Пекорино, конечно, нашелся. Елена нарезала сыр, налила мацони в подходящую кружку и поставила еду перед понтификом:

– Приятного аппетита, падре.

– Спасибо. Присядь, дитя мое. Ты мне не помешаешь. И ты устала.

– Боюсь, это не совсем точное определение, – горько усмехнулась Елена.

– Расскажи мне.

– Ах, падре...

Он умел слушать. Майзель тоже охотно слушал ее, но это... Это было совсем другое. Этот высокий, худой и красивый старик, невероятно ясный и живой для своих восьмидесяти пяти, которые недавно без всякой помпы и шумихи отметил, был потрясающим слушателем. Если бы он не был тем, кем он был, только за одно это его умение в него можно было бы без памяти влюбиться. Елена странным образом не ощущала совершенно никакой дистанции между собой и этим человеком. И дело было вовсе не в том, что Елена при всем желании не могла причислить себя к ревностным католикам. Ее детство можно было назвать счастливым, – долгожданное прелестное дитя, девочка, умница, она даже всех бабушек и дедушек застала, несмотря на солидный возраст родителей. Мать ее отца настояла, чтобы Елену крестили в костеле. И ходила с ней на службы, когда Елена достаточно подросла. Но потом жизнь переменилась так круто, что у Елены почти не осталось для веры – настоящей веры – места в душе. А тем более – для обрядов. А сейчас – сейчас опять все так изменилось. И Майзель. Еще год назад тот, кто напророчил бы Елене, что она будет сидеть у Майзеля, – у Майзеля, подумать только, – на кухне, с наместником престола святого Петра, и рассказывать тому всю свою жизнь, схлопотал бы чувствительную оплеуху. Потому что это не было бы даже похоже на шутку. Но теперь... Теперь слова лились из Елены потоком. А понтифик слушал, – и улыбался, и хмурился, и вздыхал, ни разу не перебив ее. И когда она, наконец, умолкла, улыбнулся ободряюще:

– Я не стану выписывать тебе рецептов, дитя мое. А твоя беда... – на лицо понтифика набежала тень.

– Вина, падре.

– Беда, Елена. Кто знает, – стала ли бы ты той, кем стала, если бы не это? Встретила бы его? Полюбила бы? И он...

– Он, падре...

– Он любит тебя, моя девочка. Только никак не может решиться. Он столько лет убеждал себя, что этого быть не может. Что встретить свою единственную ему не суждено. Слава Богу, он ошибался. Просто необходимо время, чтобы он это понял.

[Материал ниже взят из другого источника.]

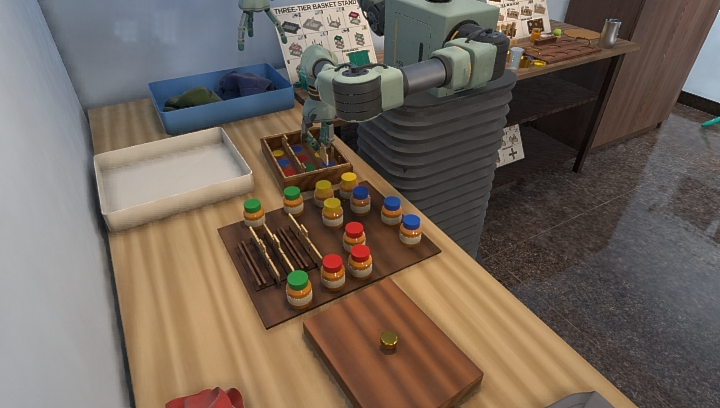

– Сколько еще времени, падре?

– Не знаю, Елена. Не спеши. Вы еще так молоды оба.

– По сравнению с вечностью.

– И по сравнению с вечностью тоже. И не забывай, дитя мое, – он еврей.

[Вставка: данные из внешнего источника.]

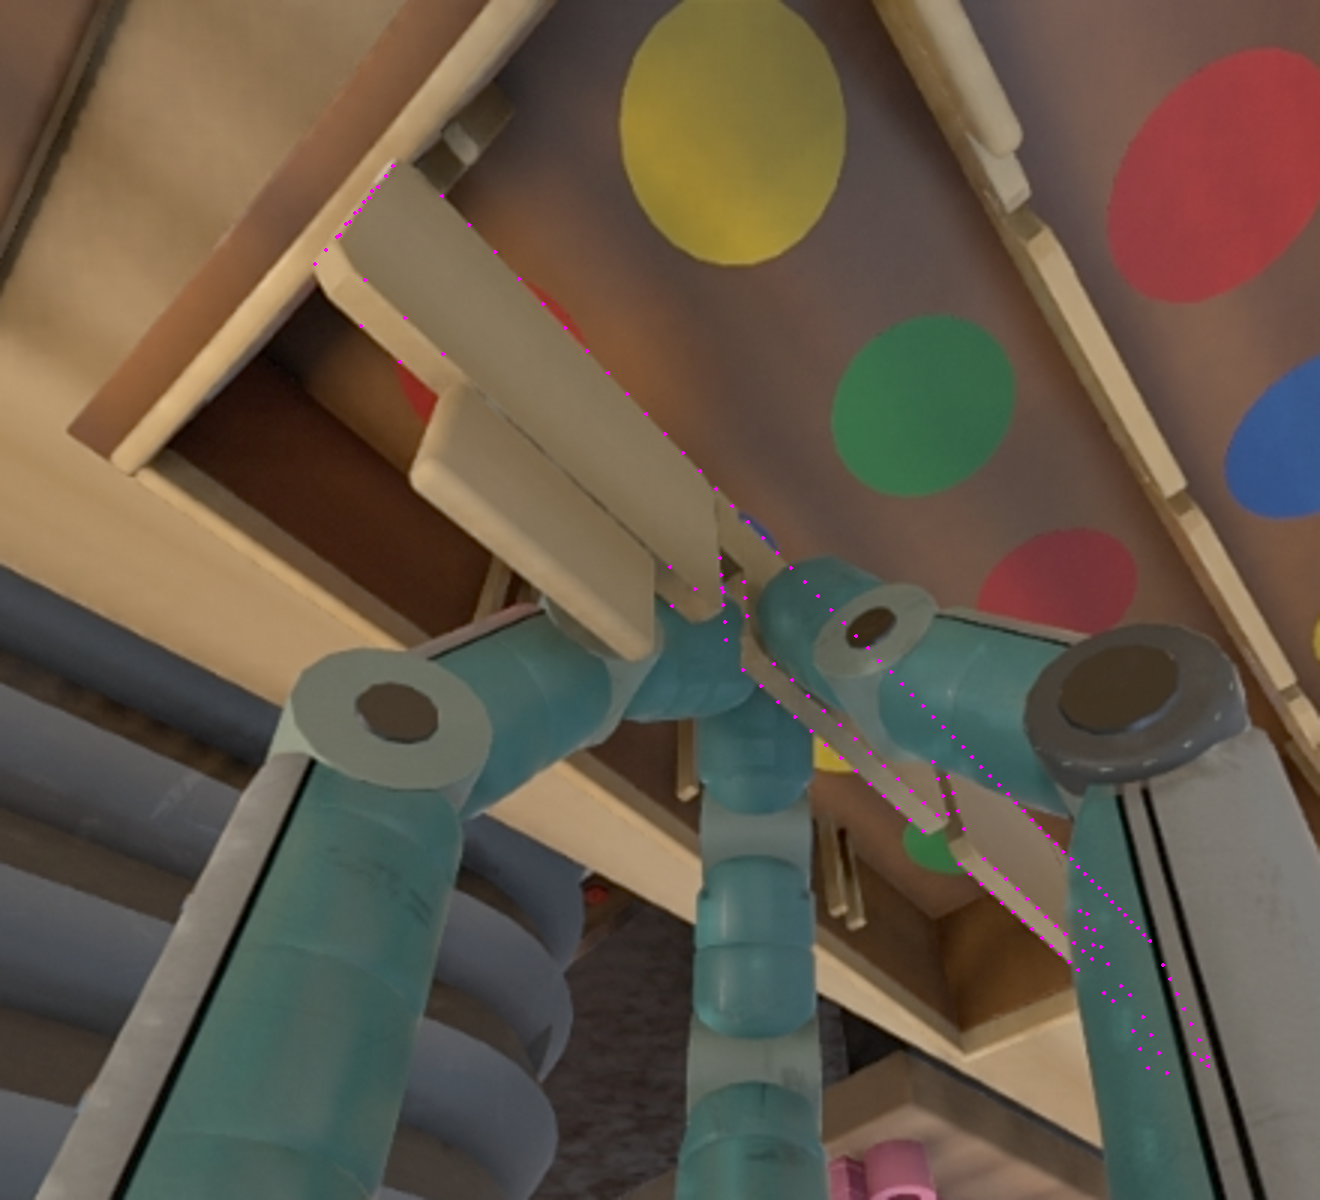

– Да какой же он еврей, падре!

– Это только кажется, дитя мое, – покачал головой понтифик. – Да, он не соблюдает обрядов, и Ребе гневается на него за это. Просто для него это – молитва, учение, – окольный путь. А он идет напролом. Но только такой мятежный дух мог поднять и повести за собой стольких людей. Этим он так похож на Спасителя.

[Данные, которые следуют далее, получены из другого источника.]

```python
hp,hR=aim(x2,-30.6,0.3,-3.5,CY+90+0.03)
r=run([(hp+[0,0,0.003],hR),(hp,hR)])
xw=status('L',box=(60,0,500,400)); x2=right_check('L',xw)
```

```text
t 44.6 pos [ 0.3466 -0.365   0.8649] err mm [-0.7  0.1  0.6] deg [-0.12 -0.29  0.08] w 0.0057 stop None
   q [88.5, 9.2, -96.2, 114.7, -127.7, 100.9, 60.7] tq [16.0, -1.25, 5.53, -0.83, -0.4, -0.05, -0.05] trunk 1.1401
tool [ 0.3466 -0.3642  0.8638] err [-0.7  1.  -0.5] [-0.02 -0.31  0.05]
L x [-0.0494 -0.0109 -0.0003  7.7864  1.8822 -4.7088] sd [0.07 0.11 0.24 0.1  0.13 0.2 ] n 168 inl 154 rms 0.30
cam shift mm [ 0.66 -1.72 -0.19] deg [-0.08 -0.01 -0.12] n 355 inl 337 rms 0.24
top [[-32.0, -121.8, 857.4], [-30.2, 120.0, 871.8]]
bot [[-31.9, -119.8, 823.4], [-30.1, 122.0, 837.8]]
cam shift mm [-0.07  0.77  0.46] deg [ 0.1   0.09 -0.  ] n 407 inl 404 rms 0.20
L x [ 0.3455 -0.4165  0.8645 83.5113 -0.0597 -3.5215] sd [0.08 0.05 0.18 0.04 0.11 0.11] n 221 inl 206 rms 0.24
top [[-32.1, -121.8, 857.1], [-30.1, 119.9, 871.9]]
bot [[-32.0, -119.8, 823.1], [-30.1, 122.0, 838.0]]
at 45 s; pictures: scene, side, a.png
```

– Что вы говорите такое, падре?!

– Я знаю, что говорю. И это очень еврейское свойство – спорить с Богом, отстаивать свою правоту, требовать справедливости, – не в будущем мире, а здесь, сейчас, немедленно. Да, он сам временами тяготится этим. Но если ты любишь его, ты должна разделить это с ним. Помочь ему это тянуть. И ему будет чуточку легче. Он просто не знает, готова ли ты.